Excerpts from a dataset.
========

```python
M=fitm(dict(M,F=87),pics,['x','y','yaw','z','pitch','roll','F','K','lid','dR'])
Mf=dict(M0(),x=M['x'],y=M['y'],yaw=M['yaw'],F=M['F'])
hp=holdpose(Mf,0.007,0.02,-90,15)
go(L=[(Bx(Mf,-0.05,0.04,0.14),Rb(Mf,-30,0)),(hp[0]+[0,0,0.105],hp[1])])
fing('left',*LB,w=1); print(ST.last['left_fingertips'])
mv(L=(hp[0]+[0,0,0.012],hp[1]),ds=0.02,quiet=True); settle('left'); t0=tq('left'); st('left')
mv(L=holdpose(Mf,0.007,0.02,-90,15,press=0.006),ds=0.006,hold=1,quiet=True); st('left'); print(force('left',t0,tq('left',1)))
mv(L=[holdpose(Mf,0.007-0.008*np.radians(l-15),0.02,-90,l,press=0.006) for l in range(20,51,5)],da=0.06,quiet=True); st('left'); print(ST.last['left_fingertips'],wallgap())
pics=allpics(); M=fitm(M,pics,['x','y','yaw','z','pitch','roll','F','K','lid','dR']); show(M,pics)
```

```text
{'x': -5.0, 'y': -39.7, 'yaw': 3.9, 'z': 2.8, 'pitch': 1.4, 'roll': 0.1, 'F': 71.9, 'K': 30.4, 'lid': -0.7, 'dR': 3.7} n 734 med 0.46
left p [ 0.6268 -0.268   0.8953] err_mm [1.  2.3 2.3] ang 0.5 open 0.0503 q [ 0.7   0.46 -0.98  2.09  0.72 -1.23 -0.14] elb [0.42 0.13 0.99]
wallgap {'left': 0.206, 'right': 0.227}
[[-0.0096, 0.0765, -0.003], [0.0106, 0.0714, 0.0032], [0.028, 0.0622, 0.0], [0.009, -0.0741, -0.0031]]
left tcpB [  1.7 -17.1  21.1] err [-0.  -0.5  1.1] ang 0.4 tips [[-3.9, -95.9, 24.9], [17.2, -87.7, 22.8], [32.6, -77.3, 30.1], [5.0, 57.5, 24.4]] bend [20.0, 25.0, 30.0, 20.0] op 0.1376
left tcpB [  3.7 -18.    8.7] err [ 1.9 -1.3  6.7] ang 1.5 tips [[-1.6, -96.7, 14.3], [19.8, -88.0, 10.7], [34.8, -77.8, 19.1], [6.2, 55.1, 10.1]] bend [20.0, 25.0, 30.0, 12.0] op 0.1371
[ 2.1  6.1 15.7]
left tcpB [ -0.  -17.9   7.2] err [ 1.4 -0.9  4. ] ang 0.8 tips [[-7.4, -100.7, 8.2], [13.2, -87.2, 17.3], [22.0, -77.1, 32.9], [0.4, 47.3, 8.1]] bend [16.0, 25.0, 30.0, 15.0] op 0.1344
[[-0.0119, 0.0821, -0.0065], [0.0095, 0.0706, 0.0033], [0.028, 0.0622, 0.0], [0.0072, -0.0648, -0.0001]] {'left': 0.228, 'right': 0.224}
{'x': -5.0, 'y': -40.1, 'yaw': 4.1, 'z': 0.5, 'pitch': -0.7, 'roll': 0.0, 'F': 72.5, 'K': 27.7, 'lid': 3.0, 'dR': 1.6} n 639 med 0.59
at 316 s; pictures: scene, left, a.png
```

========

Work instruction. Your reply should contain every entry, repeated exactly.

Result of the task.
```python
M=fitm(dict(M,F=87),pics,['x','y','yaw','z','pitch','roll','F','K','lid','dR'])
Mf=dict(M0(),x=M['x'],y=M['y'],yaw=M['yaw'],F=M['F'])
hp=holdpose(Mf,0.007,0.02,-90,15)
go(L=[(Bx(Mf,-0.05,0.04,0.14),Rb(Mf,-30,0)),(hp[0]+[0,0,0.105],hp[1])])
fing('left',*LB,w=1); print(ST.last['left_fingertips'])
mv(L=(hp[0]+[0,0,0.012],hp[1]),ds=0.02,quiet=True); settle('left'); t0=tq('left'); st('left')
mv(L=holdpose(Mf,0.007,0.02,-90,15,press=0.006),ds=0.006,hold=1,quiet=True); st('left'); print(force('left',t0,tq('left',1)))
mv(L=[holdpose(Mf,0.007-0.008*np.radians(l-15),0.02,-90,l,press=0.006) for l in range(20,51,5)],da=0.06,quiet=True); st('left'); print(ST.last['left_fingertips'],wallgap())
pics=allpics(); M=fitm(M,pics,['x','y','yaw','z','pitch','roll','F','K','lid','dR']); show(M,pics)
```

```text
{'x': -5.0, 'y': -39.7, 'yaw': 3.9, 'z': 2.8, 'pitch': 1.4, 'roll': 0.1, 'F': 71.9, 'K': 30.4, 'lid': -0.7, 'dR': 3.7} n 734 med 0.46
left p [ 0.6268 -0.268   0.8953] err_mm [1.  2.3 2.3] ang 0.5 open 0.0503 q [ 0.7   0.46 -0.98  2.09  0.72 -1.23 -0.14] elb [0.42 0.13 0.99]
wallgap {'left': 0.206, 'right': 0.227}
[[-0.0096, 0.0765, -0.003], [0.0106, 0.0714, 0.0032], [0.028, 0.0622, 0.0], [0.009, -0.0741, -0.0031]]
left tcpB [  1.7 -17.1  21.1] err [-0.  -0.5  1.1] ang 0.4 tips [[-3.9, -95.9, 24.9], [17.2, -87.7, 22.8], [32.6, -77.3, 30.1], [5.0, 57.5, 24.4]] bend [20.0, 25.0, 30.0, 20.0] op 0.1376
left tcpB [  3.7 -18.    8.7] err [ 1.9 -1.3  6.7] ang 1.5 tips [[-1.6, -96.7, 14.3], [19.8, -88.0, 10.7], [34.8, -77.8, 19.1], [6.2, 55.1, 10.1]] bend [20.0, 25.0, 30.0, 12.0] op 0.1371
[ 2.1  6.1 15.7]
left tcpB [ -0.  -17.9   7.2] err [ 1.4 -0.9  4. ] ang 0.8 tips [[-7.4, -100.7, 8.2], [13.2, -87.2, 17.3], [22.0, -77.1, 32.9], [0.4, 47.3, 8.1]] bend [16.0, 25.0, 30.0, 15.0] op 0.1344
[[-0.0119, 0.0821, -0.0065], [0.0095, 0.0706, 0.0033], [0.028, 0.0622, 0.0], [0.0072, -0.0648, -0.0001]] {'left': 0.228, 'right': 0.224}
{'x': -5.0, 'y': -40.1, 'yaw': 4.1, 'z': 0.5, 'pitch': -0.7, 'roll': 0.0, 'F': 72.5, 'K': 27.7, 'lid': 3.0, 'dR': 1.6} n 639 med 0.59
at 316 s; pictures: scene, left, a.png
```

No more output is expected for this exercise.